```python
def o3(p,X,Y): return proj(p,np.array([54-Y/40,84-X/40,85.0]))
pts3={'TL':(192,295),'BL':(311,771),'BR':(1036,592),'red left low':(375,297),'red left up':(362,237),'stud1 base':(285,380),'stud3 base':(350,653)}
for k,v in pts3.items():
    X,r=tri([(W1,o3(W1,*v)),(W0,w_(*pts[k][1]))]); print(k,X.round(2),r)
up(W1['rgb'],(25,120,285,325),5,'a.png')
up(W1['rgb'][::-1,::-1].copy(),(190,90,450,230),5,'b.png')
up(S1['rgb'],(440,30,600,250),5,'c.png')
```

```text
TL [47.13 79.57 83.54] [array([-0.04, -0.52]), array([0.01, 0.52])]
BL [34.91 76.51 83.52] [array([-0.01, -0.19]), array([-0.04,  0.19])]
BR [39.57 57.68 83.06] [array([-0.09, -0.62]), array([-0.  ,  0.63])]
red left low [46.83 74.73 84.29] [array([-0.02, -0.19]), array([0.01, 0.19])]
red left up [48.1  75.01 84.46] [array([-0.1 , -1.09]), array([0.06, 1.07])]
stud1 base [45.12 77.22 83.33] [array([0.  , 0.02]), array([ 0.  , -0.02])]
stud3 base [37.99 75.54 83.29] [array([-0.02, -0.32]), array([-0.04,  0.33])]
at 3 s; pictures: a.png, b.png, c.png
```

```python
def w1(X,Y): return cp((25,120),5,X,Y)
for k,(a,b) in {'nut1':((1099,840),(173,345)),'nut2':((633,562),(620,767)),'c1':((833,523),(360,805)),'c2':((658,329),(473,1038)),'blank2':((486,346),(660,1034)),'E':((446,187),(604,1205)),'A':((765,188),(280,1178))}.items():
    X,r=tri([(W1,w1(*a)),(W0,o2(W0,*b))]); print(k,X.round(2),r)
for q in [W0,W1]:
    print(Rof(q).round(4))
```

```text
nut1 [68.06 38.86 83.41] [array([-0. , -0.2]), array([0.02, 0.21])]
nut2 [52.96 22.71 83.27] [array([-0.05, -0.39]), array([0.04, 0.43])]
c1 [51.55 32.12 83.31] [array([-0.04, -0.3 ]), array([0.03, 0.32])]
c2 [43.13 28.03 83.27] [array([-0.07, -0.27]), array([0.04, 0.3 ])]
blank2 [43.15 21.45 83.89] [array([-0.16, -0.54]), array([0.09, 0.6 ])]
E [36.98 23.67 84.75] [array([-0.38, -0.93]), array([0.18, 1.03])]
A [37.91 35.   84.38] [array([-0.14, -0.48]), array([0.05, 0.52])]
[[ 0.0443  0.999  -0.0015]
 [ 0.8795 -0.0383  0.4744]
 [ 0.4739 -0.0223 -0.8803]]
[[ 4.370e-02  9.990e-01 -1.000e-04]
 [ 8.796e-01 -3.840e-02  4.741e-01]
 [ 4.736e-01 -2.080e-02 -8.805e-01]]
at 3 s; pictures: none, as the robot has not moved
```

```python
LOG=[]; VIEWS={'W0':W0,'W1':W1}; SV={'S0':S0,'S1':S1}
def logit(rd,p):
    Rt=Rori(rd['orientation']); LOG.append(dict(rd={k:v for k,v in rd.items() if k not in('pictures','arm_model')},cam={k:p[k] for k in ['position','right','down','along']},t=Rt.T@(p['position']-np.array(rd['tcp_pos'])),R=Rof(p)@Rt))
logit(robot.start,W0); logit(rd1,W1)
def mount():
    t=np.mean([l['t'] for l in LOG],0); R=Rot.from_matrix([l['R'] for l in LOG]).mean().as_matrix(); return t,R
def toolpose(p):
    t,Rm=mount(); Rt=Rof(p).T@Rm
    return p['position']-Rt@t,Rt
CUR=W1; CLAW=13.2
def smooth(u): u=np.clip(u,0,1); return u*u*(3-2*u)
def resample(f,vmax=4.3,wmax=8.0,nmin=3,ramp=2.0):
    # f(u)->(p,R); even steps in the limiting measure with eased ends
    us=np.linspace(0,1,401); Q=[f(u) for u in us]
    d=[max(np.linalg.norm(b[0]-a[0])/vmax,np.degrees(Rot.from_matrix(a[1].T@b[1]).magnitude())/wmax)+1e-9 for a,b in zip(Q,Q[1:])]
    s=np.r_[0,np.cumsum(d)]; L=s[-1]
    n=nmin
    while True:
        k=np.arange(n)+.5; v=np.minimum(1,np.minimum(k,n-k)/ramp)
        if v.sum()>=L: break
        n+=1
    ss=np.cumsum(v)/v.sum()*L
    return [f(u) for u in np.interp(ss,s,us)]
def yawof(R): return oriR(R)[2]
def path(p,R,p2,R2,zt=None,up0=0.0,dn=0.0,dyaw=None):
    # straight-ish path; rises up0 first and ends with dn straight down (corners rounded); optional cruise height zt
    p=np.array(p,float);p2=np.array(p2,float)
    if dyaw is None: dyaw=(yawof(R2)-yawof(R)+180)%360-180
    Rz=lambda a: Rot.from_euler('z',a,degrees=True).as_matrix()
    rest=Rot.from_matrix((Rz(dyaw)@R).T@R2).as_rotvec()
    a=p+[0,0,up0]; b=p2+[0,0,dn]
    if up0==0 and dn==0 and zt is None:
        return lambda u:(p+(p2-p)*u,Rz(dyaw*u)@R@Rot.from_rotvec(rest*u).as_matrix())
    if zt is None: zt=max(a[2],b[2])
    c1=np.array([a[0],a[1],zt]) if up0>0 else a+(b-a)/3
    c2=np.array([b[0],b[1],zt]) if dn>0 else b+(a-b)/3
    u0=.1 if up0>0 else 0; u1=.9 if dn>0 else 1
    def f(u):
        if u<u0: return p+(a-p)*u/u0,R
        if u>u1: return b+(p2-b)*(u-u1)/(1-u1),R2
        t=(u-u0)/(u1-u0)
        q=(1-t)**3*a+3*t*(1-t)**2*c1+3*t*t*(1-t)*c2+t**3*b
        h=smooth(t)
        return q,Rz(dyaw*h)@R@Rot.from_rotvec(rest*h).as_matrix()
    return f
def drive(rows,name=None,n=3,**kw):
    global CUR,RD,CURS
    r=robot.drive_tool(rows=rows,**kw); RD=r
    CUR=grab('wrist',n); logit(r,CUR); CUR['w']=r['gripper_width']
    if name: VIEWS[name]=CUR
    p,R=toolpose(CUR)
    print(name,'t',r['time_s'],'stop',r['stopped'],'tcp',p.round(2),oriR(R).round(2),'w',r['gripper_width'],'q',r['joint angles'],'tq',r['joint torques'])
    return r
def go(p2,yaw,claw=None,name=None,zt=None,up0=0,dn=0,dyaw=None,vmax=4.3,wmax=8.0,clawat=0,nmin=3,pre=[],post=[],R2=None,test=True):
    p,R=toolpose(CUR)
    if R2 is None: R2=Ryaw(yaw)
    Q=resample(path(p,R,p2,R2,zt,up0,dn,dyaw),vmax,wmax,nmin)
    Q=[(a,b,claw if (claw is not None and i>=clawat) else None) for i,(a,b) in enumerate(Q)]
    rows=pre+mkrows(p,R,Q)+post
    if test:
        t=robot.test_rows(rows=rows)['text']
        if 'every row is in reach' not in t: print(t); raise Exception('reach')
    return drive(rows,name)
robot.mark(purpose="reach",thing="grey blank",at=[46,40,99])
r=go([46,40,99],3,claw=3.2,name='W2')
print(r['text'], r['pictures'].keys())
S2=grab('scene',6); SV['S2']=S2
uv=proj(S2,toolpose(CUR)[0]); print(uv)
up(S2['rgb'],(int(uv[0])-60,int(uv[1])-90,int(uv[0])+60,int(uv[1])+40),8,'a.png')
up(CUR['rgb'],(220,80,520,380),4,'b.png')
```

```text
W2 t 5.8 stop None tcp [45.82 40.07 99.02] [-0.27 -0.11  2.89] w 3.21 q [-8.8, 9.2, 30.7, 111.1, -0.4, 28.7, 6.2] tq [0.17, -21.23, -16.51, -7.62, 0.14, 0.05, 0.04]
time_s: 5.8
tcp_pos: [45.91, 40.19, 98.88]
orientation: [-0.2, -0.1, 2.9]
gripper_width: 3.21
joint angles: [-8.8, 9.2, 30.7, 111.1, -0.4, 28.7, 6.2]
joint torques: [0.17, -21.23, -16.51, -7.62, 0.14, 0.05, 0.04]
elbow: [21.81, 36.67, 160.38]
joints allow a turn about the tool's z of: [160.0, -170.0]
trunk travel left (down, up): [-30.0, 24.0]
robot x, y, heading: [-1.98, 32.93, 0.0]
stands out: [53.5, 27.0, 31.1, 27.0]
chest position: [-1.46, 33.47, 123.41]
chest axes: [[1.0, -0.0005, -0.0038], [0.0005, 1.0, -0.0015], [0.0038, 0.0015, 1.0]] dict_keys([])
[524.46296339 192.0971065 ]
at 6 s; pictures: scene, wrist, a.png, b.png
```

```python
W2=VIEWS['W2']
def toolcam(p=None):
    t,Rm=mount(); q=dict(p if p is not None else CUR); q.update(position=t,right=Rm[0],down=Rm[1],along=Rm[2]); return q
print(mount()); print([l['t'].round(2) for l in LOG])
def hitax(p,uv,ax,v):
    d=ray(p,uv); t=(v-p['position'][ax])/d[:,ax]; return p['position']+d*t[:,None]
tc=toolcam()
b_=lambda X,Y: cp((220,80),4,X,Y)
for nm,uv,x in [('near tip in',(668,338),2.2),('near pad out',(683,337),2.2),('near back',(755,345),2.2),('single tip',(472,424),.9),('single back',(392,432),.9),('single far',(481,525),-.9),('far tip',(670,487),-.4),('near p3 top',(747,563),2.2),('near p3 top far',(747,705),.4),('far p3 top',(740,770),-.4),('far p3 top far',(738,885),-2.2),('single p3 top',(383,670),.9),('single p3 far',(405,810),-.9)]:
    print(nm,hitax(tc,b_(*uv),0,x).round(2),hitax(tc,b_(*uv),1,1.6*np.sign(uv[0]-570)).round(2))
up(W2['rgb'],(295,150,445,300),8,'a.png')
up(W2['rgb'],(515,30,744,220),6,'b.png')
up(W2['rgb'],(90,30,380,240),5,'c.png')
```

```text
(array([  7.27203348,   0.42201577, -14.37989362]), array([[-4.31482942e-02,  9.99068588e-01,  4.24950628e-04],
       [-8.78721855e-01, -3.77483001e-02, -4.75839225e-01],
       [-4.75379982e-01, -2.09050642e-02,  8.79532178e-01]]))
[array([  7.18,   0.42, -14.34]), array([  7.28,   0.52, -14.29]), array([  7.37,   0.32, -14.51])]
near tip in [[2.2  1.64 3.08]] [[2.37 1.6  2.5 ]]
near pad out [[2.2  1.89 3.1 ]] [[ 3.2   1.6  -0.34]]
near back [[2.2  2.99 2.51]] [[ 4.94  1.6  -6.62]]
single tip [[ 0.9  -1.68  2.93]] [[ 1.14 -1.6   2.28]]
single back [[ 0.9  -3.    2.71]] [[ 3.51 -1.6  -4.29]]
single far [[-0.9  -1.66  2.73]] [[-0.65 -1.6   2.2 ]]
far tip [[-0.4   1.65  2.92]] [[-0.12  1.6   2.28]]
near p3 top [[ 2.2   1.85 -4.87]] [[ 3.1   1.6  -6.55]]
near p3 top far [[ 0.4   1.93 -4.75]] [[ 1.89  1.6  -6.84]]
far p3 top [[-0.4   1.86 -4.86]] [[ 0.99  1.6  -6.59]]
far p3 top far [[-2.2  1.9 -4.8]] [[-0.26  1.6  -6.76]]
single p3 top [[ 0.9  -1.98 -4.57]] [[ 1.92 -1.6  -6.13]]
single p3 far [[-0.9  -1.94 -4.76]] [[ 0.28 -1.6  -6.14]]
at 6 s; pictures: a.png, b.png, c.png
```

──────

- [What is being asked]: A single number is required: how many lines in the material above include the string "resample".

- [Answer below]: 2